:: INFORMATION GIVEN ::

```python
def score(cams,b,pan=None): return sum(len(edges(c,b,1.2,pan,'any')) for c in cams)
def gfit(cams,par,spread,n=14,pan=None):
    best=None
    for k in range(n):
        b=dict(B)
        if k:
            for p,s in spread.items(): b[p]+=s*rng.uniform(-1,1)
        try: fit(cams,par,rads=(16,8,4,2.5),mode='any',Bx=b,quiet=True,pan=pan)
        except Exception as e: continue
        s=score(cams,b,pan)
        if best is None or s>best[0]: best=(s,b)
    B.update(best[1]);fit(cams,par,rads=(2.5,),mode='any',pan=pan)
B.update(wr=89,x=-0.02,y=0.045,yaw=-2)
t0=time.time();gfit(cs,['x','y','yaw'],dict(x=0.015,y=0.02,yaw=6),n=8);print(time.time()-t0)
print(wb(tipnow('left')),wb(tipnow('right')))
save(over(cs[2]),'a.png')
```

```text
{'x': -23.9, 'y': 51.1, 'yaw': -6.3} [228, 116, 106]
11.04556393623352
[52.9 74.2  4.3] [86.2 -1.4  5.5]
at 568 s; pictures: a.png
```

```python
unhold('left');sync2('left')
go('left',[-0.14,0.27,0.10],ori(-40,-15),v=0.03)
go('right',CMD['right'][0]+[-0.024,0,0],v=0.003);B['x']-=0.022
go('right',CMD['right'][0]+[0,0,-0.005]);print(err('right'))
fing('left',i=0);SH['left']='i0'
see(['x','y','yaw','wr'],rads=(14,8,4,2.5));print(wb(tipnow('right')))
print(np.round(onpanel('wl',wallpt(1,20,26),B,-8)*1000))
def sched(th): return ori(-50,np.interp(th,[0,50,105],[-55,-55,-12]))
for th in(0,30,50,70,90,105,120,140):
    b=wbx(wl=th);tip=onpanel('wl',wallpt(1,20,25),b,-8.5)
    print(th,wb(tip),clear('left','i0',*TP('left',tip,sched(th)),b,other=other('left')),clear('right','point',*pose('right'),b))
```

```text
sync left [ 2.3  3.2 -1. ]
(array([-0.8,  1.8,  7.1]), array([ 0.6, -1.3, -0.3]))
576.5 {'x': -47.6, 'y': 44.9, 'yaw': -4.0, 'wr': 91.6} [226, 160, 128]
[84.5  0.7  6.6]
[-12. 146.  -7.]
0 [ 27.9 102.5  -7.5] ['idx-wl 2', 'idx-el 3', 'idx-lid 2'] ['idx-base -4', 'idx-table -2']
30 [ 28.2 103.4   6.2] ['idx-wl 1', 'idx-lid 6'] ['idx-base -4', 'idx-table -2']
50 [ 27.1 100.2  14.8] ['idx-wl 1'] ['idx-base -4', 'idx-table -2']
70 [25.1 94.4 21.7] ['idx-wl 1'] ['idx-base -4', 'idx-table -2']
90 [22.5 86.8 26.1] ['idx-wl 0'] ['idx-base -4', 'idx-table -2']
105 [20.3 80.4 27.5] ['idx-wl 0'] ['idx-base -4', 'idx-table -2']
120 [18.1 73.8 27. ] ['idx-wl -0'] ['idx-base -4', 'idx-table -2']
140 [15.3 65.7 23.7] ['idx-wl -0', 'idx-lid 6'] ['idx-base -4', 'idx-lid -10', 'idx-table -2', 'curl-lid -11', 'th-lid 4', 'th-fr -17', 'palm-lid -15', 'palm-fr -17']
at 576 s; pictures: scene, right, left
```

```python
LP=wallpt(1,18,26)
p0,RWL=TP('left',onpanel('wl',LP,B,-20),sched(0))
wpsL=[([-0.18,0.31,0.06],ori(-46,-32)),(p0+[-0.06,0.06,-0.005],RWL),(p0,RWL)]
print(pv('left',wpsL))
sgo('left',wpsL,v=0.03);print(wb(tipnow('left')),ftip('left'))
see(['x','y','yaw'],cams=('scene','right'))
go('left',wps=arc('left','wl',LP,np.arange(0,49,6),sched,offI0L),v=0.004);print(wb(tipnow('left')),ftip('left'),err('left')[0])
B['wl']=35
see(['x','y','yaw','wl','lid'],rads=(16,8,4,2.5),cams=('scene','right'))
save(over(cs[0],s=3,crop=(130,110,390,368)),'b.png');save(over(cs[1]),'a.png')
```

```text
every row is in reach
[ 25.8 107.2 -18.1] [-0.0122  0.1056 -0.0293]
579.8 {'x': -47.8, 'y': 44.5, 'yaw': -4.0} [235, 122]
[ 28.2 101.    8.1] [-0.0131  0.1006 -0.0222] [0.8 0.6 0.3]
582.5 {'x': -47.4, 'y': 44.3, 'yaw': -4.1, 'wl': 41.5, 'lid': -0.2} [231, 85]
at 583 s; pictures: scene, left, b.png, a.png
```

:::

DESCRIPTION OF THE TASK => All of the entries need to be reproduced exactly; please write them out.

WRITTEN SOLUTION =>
```python
def score(cams,b,pan=None): return sum(len(edges(c,b,1.2,pan,'any')) for c in cams)
def gfit(cams,par,spread,n=14,pan=None):
    best=None
    for k in range(n):
        b=dict(B)
        if k:
            for p,s in spread.items(): b[p]+=s*rng.uniform(-1,1)
        try: fit(cams,par,rads=(16,8,4,2.5),mode='any',Bx=b,quiet=True,pan=pan)
        except Exception as e: continue
        s=score(cams,b,pan)
        if best is None or s>best[0]: best=(s,b)
    B.update(best[1]);fit(cams,par,rads=(2.5,),mode='any',pan=pan)
B.update(wr=89,x=-0.02,y=0.045,yaw=-2)
t0=time.time();gfit(cs,['x','y','yaw'],dict(x=0.015,y=0.02,yaw=6),n=8);print(time.time()-t0)
print(wb(tipnow('left')),wb(tipnow('right')))
save(over(cs[2]),'a.png')
```

```text
{'x': -23.9, 'y': 51.1, 'yaw': -6.3} [228, 116, 106]
11.04556393623352
[52.9 74.2  4.3] [86.2 -1.4  5.5]
at 568 s; pictures: a.png
```

```python
unhold('left');sync2('left')
go('left',[-0.14,0.27,0.10],ori(-40,-15),v=0.03)
go('right',CMD['right'][0]+[-0.024,0,0],v=0.003);B['x']-=0.022
go('right',CMD['right'][0]+[0,0,-0.005]);print(err('right'))
fing('left',i=0);SH['left']='i0'
see(['x','y','yaw','wr'],rads=(14,8,4,2.5));print(wb(tipnow('right')))
print(np.round(onpanel('wl',wallpt(1,20,26),B,-8)*1000))
def sched(th): return ori(-50,np.interp(th,[0,50,105],[-55,-55,-12]))
for th in(0,30,50,70,90,105,120,140):
    b=wbx(wl=th);tip=onpanel('wl',wallpt(1,20,25),b,-8.5)
    print(th,wb(tip),clear('left','i0',*TP('left',tip,sched(th)),b,other=other('left')),clear('right','point',*pose('right'),b))
```

```text
sync left [ 2.3  3.2 -1. ]
(array([-0.8,  1.8,  7.1]), array([ 0.6, -1.3, -0.3]))
576.5 {'x': -47.6, 'y': 44.9, 'yaw': -4.0, 'wr': 91.6} [226, 160, 128]
[84.5  0.7  6.6]
[-12. 146.  -7.]
0 [ 27.9 102.5  -7.5] ['idx-wl 2', 'idx-el 3', 'idx-lid 2'] ['idx-base -4', 'idx-table -2']
30 [ 28.2 103.4   6.2] ['idx-wl 1', 'idx-lid 6'] ['idx-base -4', 'idx-table -2']
50 [ 27.1 100.2  14.8] ['idx-wl 1'] ['idx-base -4', 'idx-table -2']
70 [25.1 94.4 21.7] ['idx-wl 1'] ['idx-base -4', 'idx-table -2']
90 [22.5 86.8 26.1] ['idx-wl 0'] ['idx-base -4', 'idx-table -2']
105 [20.3 80.4 27.5] ['idx-wl 0'] ['idx-base -4', 'idx-table -2']
120 [18.1 73.8 27. ] ['idx-wl -0'] ['idx-base -4', 'idx-table -2']
140 [15.3 65.7 23.7] ['idx-wl -0', 'idx-lid 6'] ['idx-base -4', 'idx-lid -10', 'idx-table -2', 'curl-lid -11', 'th-lid 4', 'th-fr -17', 'palm-lid -15', 'palm-fr -17']
at 576 s; pictures: scene, right, left
```

```python
LP=wallpt(1,18,26)
p0,RWL=TP('left',onpanel('wl',LP,B,-20),sched(0))
wpsL=[([-0.18,0.31,0.06],ori(-46,-32)),(p0+[-0.06,0.06,-0.005],RWL),(p0,RWL)]
print(pv('left',wpsL))
sgo('left',wpsL,v=0.03);print(wb(tipnow('left')),ftip('left'))
see(['x','y','yaw'],cams=('scene','right'))
go('left',wps=arc('left','wl',LP,np.arange(0,49,6),sched,offI0L),v=0.004);print(wb(tipnow('left')),ftip('left'),err('left')[0])
B['wl']=35
see(['x','y','yaw','wl','lid'],rads=(16,8,4,2.5),cams=('scene','right'))
save(over(cs[0],s=3,crop=(130,110,390,368)),'b.png');save(over(cs[1]),'a.png')
```

```text
every row is in reach
[ 25.8 107.2 -18.1] [-0.0122  0.1056 -0.0293]
579.8 {'x': -47.8, 'y': 44.5, 'yaw': -4.0} [235, 122]
[ 28.2 101.    8.1] [-0.0131  0.1006 -0.0222] [0.8 0.6 0.3]
582.5 {'x': -47.4, 'y': 44.3, 'yaw': -4.1, 'wl': 41.5, 'lid': -0.2} [231, 85]
at 583 s; pictures: scene, left, b.png, a.png
```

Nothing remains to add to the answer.